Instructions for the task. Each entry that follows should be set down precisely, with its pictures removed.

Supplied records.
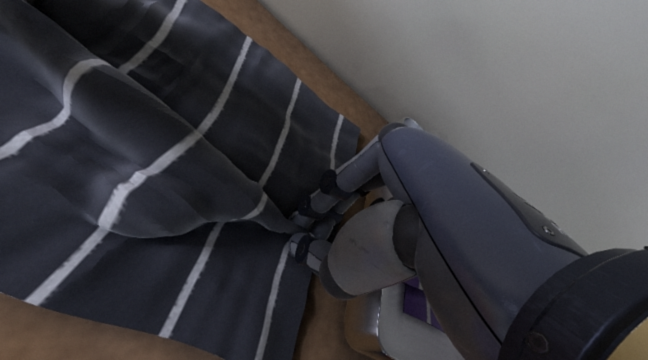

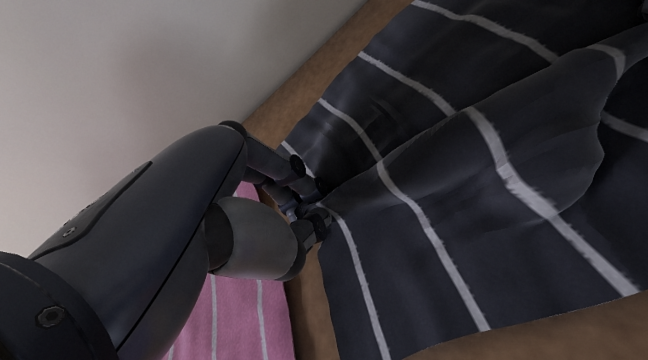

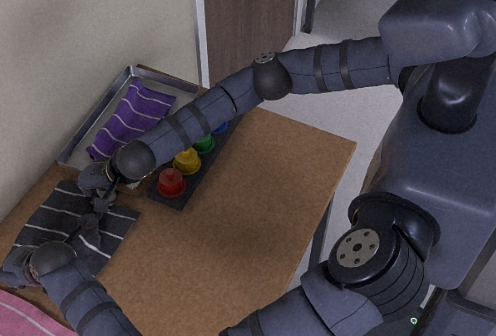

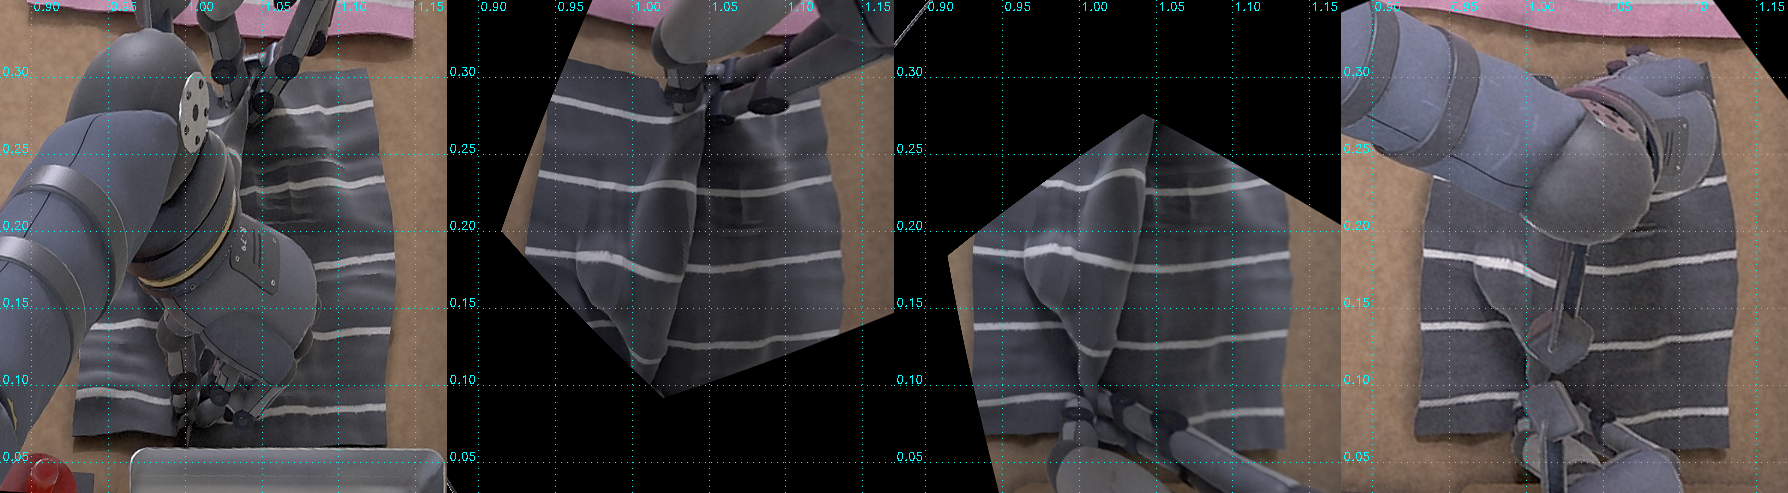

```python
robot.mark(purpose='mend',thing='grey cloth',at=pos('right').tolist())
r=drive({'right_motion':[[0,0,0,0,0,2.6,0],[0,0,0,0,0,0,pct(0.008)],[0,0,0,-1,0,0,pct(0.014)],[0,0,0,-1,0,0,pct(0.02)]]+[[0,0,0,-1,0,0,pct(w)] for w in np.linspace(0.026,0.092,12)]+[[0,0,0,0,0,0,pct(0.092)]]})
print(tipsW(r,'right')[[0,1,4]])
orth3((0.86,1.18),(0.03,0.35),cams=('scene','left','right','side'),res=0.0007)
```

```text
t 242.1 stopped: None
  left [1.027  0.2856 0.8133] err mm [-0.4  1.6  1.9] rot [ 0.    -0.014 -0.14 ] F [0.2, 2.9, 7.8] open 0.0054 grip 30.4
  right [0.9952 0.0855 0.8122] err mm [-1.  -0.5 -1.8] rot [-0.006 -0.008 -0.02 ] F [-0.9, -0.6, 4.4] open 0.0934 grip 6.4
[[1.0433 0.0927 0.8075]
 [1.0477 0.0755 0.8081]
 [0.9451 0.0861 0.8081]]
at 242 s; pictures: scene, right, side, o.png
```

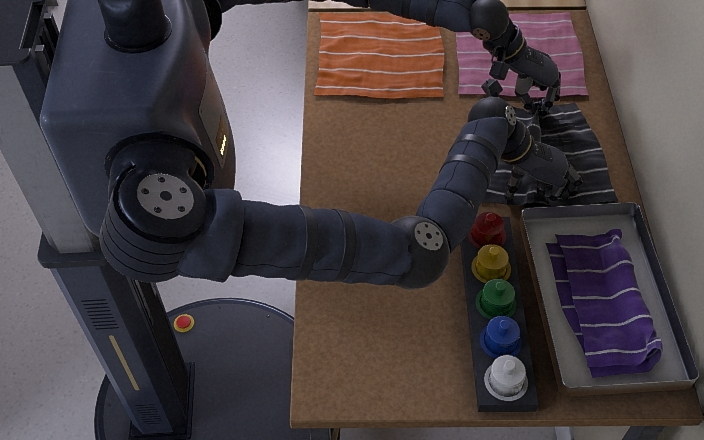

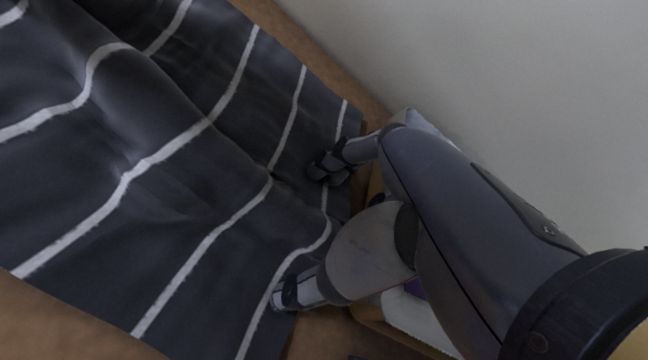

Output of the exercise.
```python
robot.mark(purpose='mend',thing='grey cloth',at=pos('right').tolist())
r=drive({'right_motion':[[0,0,0,0,0,2.6,0],[0,0,0,0,0,0,pct(0.008)],[0,0,0,-1,0,0,pct(0.014)],[0,0,0,-1,0,0,pct(0.02)]]+[[0,0,0,-1,0,0,pct(w)] for w in np.linspace(0.026,0.092,12)]+[[0,0,0,0,0,0,pct(0.092)]]})
print(tipsW(r,'right')[[0,1,4]])
orth3((0.86,1.18),(0.03,0.35),cams=('scene','left','right','side'),res=0.0007)
```

```text
t 242.1 stopped: None
  left [1.027  0.2856 0.8133] err mm [-0.4  1.6  1.9] rot [ 0.    -0.014 -0.14 ] F [0.2, 2.9, 7.8] open 0.0054 grip 30.4
  right [0.9952 0.0855 0.8122] err mm [-1.  -0.5 -1.8] rot [-0.006 -0.008 -0.02 ] F [-0.9, -0.6, 4.4] open 0.0934 grip 6.4
[[1.0433 0.0927 0.8075]
 [1.0477 0.0755 0.8081]
 [0.9451 0.0861 0.8081]]
at 242 s; pictures: scene, right, side, o.png
```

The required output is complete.